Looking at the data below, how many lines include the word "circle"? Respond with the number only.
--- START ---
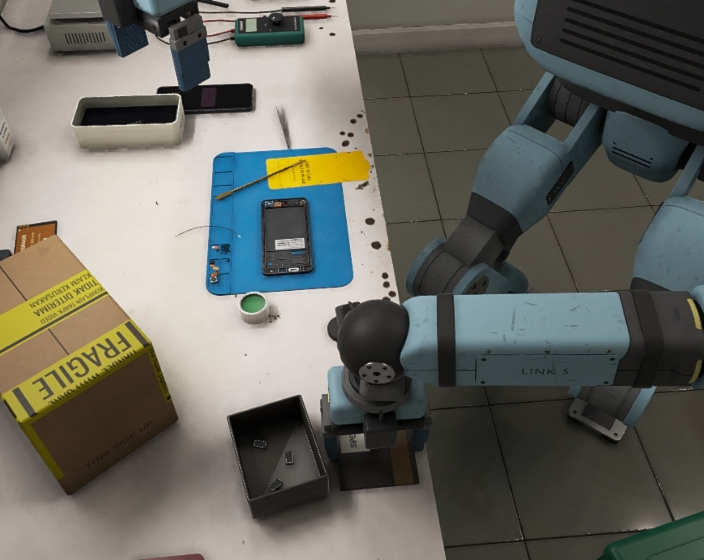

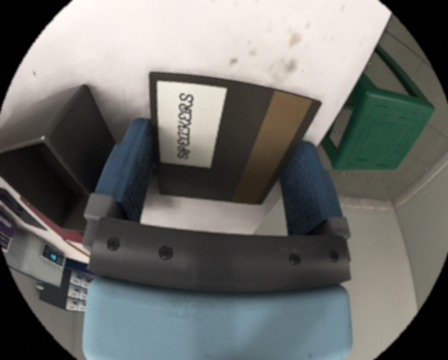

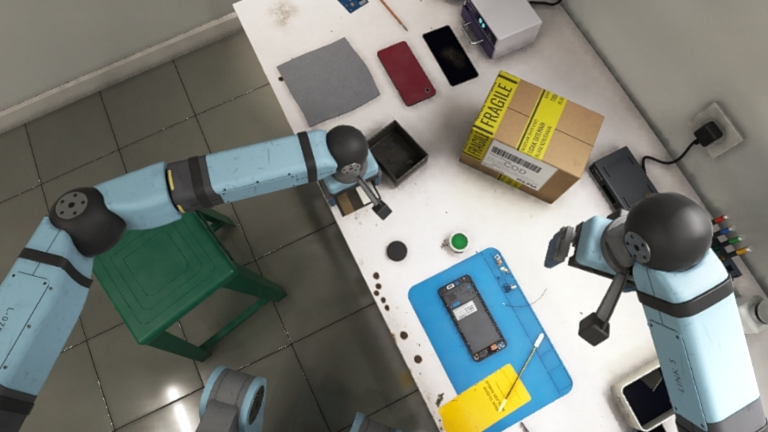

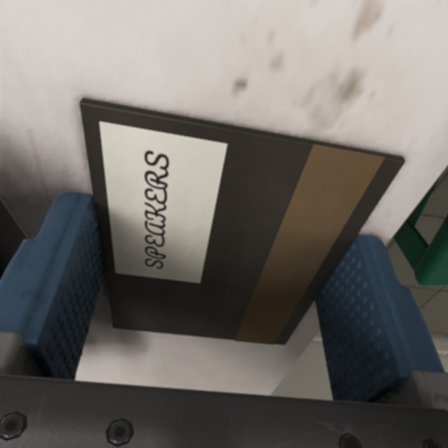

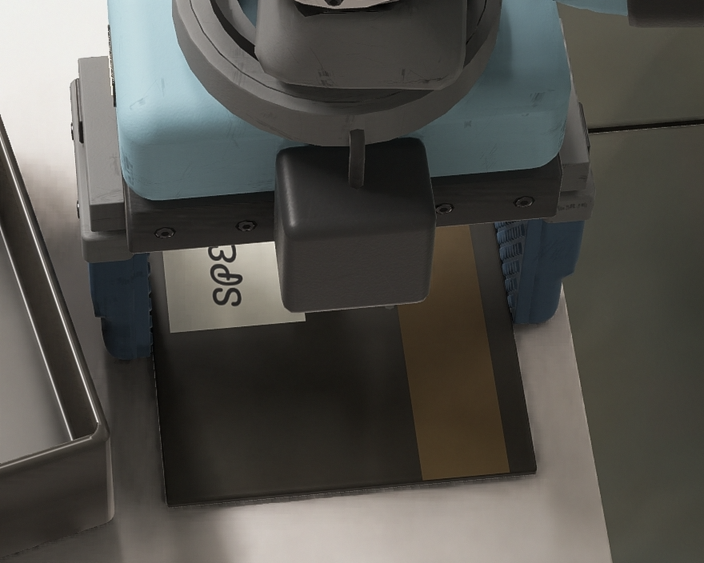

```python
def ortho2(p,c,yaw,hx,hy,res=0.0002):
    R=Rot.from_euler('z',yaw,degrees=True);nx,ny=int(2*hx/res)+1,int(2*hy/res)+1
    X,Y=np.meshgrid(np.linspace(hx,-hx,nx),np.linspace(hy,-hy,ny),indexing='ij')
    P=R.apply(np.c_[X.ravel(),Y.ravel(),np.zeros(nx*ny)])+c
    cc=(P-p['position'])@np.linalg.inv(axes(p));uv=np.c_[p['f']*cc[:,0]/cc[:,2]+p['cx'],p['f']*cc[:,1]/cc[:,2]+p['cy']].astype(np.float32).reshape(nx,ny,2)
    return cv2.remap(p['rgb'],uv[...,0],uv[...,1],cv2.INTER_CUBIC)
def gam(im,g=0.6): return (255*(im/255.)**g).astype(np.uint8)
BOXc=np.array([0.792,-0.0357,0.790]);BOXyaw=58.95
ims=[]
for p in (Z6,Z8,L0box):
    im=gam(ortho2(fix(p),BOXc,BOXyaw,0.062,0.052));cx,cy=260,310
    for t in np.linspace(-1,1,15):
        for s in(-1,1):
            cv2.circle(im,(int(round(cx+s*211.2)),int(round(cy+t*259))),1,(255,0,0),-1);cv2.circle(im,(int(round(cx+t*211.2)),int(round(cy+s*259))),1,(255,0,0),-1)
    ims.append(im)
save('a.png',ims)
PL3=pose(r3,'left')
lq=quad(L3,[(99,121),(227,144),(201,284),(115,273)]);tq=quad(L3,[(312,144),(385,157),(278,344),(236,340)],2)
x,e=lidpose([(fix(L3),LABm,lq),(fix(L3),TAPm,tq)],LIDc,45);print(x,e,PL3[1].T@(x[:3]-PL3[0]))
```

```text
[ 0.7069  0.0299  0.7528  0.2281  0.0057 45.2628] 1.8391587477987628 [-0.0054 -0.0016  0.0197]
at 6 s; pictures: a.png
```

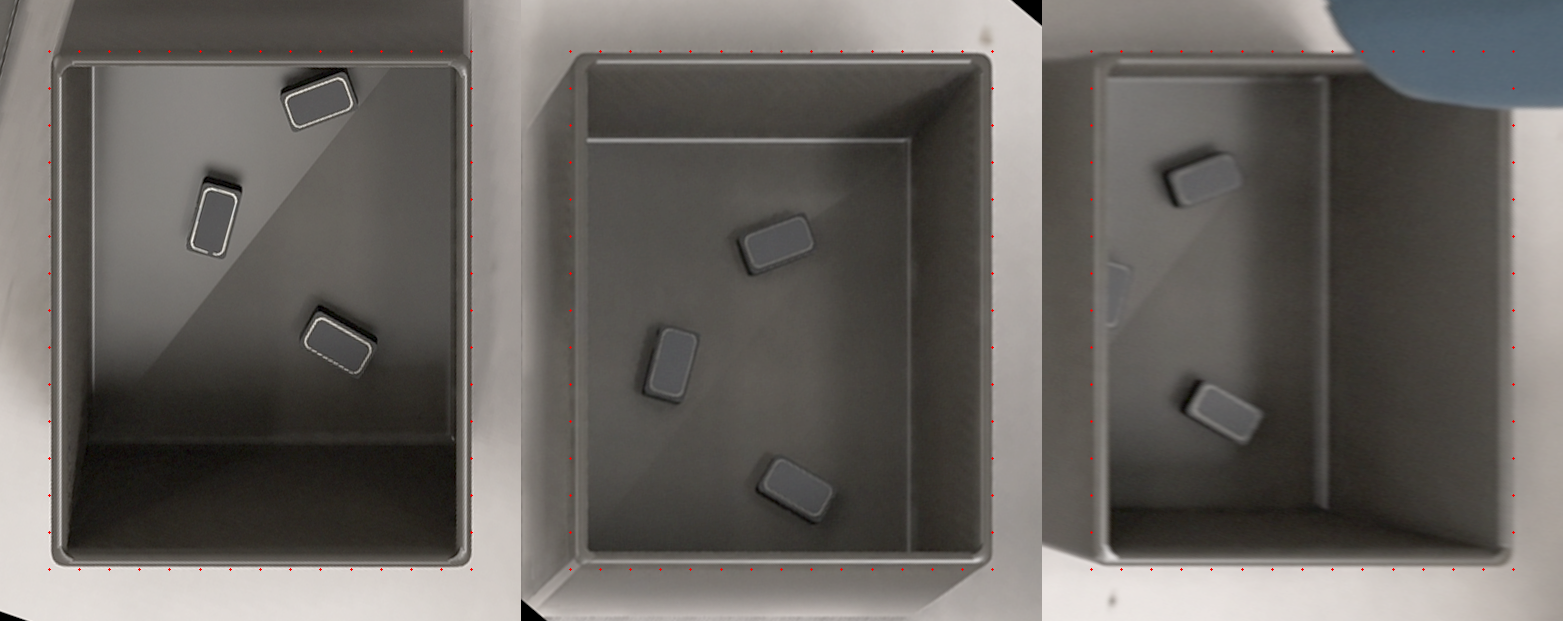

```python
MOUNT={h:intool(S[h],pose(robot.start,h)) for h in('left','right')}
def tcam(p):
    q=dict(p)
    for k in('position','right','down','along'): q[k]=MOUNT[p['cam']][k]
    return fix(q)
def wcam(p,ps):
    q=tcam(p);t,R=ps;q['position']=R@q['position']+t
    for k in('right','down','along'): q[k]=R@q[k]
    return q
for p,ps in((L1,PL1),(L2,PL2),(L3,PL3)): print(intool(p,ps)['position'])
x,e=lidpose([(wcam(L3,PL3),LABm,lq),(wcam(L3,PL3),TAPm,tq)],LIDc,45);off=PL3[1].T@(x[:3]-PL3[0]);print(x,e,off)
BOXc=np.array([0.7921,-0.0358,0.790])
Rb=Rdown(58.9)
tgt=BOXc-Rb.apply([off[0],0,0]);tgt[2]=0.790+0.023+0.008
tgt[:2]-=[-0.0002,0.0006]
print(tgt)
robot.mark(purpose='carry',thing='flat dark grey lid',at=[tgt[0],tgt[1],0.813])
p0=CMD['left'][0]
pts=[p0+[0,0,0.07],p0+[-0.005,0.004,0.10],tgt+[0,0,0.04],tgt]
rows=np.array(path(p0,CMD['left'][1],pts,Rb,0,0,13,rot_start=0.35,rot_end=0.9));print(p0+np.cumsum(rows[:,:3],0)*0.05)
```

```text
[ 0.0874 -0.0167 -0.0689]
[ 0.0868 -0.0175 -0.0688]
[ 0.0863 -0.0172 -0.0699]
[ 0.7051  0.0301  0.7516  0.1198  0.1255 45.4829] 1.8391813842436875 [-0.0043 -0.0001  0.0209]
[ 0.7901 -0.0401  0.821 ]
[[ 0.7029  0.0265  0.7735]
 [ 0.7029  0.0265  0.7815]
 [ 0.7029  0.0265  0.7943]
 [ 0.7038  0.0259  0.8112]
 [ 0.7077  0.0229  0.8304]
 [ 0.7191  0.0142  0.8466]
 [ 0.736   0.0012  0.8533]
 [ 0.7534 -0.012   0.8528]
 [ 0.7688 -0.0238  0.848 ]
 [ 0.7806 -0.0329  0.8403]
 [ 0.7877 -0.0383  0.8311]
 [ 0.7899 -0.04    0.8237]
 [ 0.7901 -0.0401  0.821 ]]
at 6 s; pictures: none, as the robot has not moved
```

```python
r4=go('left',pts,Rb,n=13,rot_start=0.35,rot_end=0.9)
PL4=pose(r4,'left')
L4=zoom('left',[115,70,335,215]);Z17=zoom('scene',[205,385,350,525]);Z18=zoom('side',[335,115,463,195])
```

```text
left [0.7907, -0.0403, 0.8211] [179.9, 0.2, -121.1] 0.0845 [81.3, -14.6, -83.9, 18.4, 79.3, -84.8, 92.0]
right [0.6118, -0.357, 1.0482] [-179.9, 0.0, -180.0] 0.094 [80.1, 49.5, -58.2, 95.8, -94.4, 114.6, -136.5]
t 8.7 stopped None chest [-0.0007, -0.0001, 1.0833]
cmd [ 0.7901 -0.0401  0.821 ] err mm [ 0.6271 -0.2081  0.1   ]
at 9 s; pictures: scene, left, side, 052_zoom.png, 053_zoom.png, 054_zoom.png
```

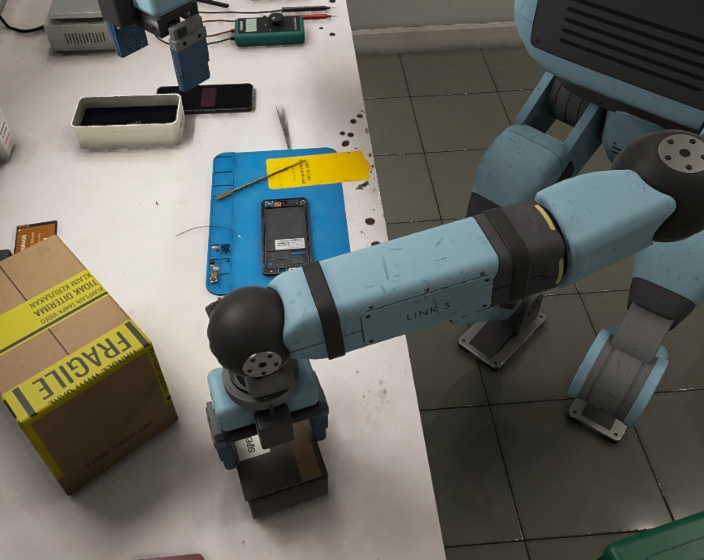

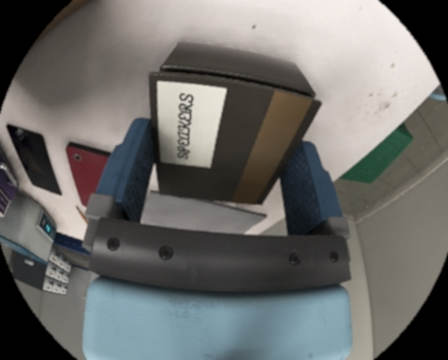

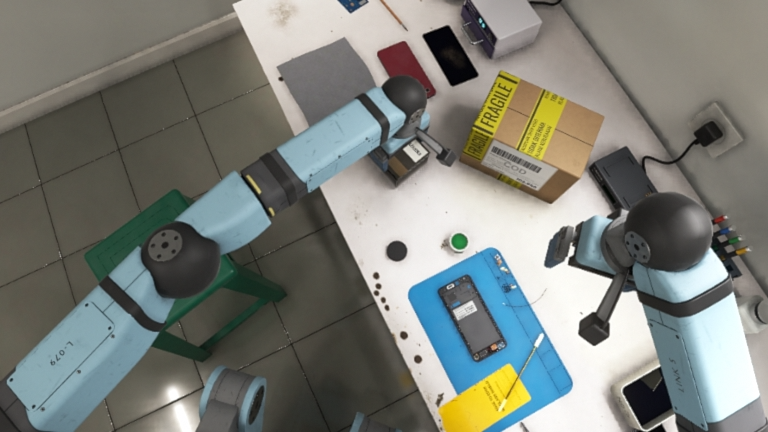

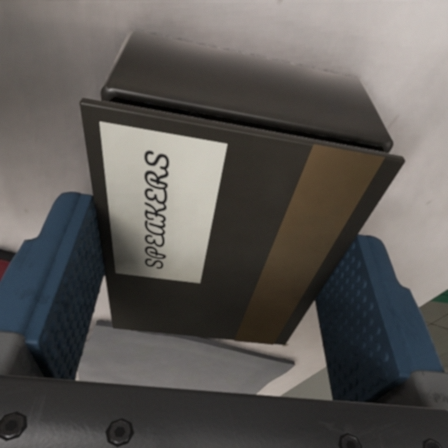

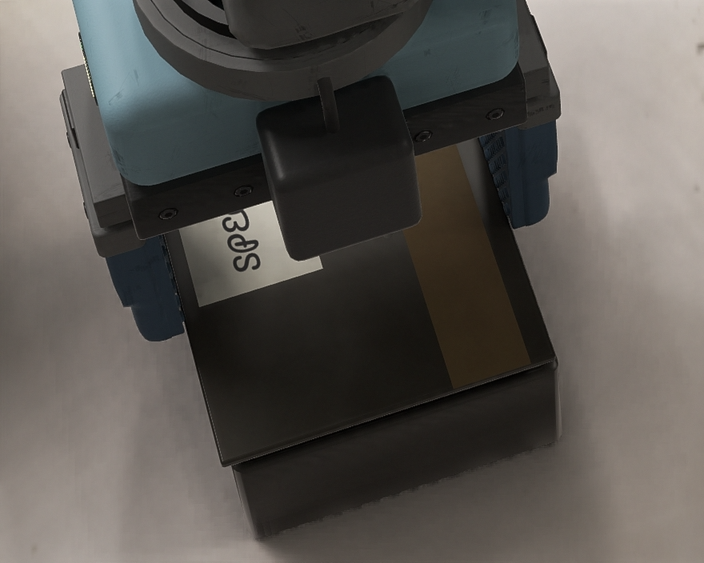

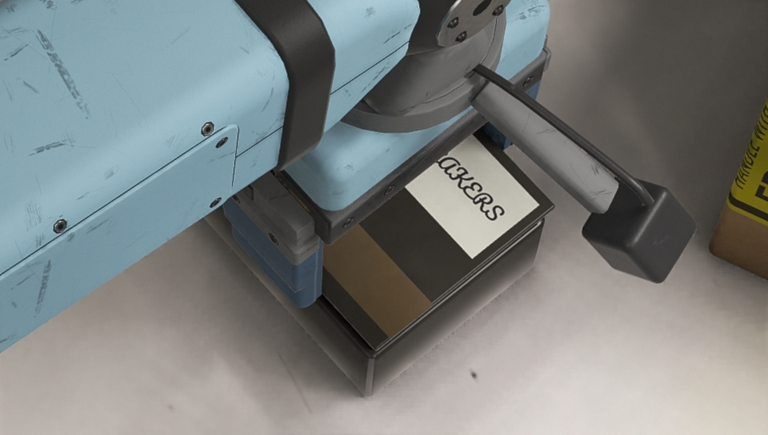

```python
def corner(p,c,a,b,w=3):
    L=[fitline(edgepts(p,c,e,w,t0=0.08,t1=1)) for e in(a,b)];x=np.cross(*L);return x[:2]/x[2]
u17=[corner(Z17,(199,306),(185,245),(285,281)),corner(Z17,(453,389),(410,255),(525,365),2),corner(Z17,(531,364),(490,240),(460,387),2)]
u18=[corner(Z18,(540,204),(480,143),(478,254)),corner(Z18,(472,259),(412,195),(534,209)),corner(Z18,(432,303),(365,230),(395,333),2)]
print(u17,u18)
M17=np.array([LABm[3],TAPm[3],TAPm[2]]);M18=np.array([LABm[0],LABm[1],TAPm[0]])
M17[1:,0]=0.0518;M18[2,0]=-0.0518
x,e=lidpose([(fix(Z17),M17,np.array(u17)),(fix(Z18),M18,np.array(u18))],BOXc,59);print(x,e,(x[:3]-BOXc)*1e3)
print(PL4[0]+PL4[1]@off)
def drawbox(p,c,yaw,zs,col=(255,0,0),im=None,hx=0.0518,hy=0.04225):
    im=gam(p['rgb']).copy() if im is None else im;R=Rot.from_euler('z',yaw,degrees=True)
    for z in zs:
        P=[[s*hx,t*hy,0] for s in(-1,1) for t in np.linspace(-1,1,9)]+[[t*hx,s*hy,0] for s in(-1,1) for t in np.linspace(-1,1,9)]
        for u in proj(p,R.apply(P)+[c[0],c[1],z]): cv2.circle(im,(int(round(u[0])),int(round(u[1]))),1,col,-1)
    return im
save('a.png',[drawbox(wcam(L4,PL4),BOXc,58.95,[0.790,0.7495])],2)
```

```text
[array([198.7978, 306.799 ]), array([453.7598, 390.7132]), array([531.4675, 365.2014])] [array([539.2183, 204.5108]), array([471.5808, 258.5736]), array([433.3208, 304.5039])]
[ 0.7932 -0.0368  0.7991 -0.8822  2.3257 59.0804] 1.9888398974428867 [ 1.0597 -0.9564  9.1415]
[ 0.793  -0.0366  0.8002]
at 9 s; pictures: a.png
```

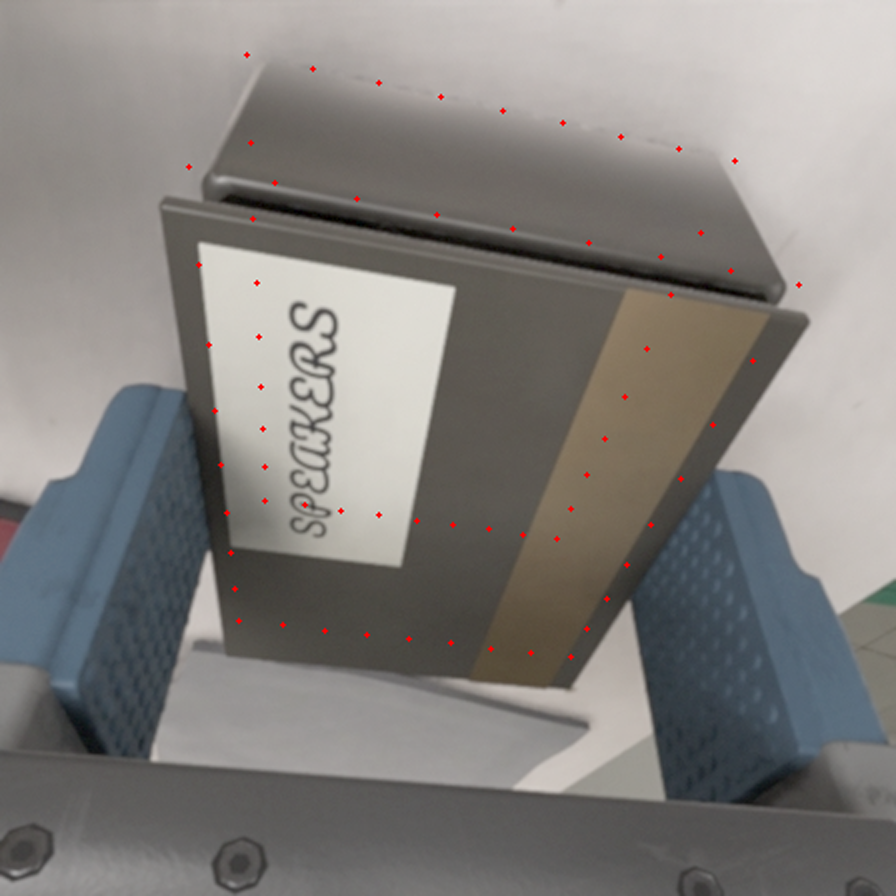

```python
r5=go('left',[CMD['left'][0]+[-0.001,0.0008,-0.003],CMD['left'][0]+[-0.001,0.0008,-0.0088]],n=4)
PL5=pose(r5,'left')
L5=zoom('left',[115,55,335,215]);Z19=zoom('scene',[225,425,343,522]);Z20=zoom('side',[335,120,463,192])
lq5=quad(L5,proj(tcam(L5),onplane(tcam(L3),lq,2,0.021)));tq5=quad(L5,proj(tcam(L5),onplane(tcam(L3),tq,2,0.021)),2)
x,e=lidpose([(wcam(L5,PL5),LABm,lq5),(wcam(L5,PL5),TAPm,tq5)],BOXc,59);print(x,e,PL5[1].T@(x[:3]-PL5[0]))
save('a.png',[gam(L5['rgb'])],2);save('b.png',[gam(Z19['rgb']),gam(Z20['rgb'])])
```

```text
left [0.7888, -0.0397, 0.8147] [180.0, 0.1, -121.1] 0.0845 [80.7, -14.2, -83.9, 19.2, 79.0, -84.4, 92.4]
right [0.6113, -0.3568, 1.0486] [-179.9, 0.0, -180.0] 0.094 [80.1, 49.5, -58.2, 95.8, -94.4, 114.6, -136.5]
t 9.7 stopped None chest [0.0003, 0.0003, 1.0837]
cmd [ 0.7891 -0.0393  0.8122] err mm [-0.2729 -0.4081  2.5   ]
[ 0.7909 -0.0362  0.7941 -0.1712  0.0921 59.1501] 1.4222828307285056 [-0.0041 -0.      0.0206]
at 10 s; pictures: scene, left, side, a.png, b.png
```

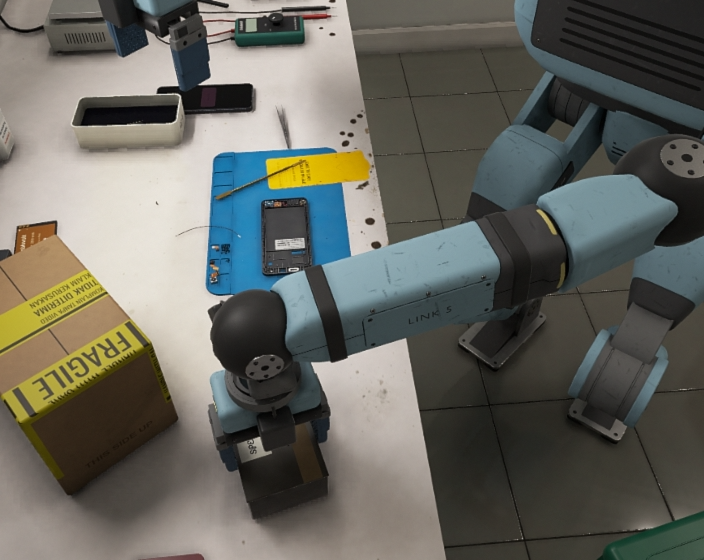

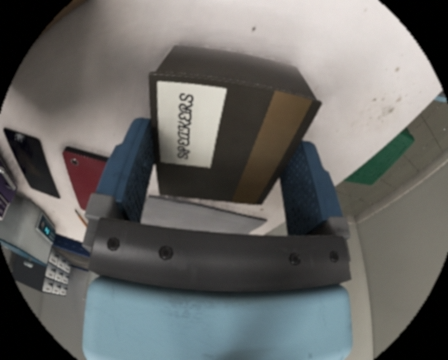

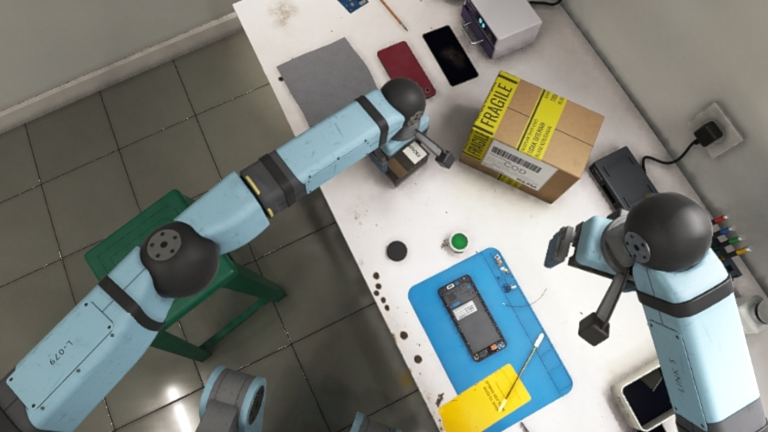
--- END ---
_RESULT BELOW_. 2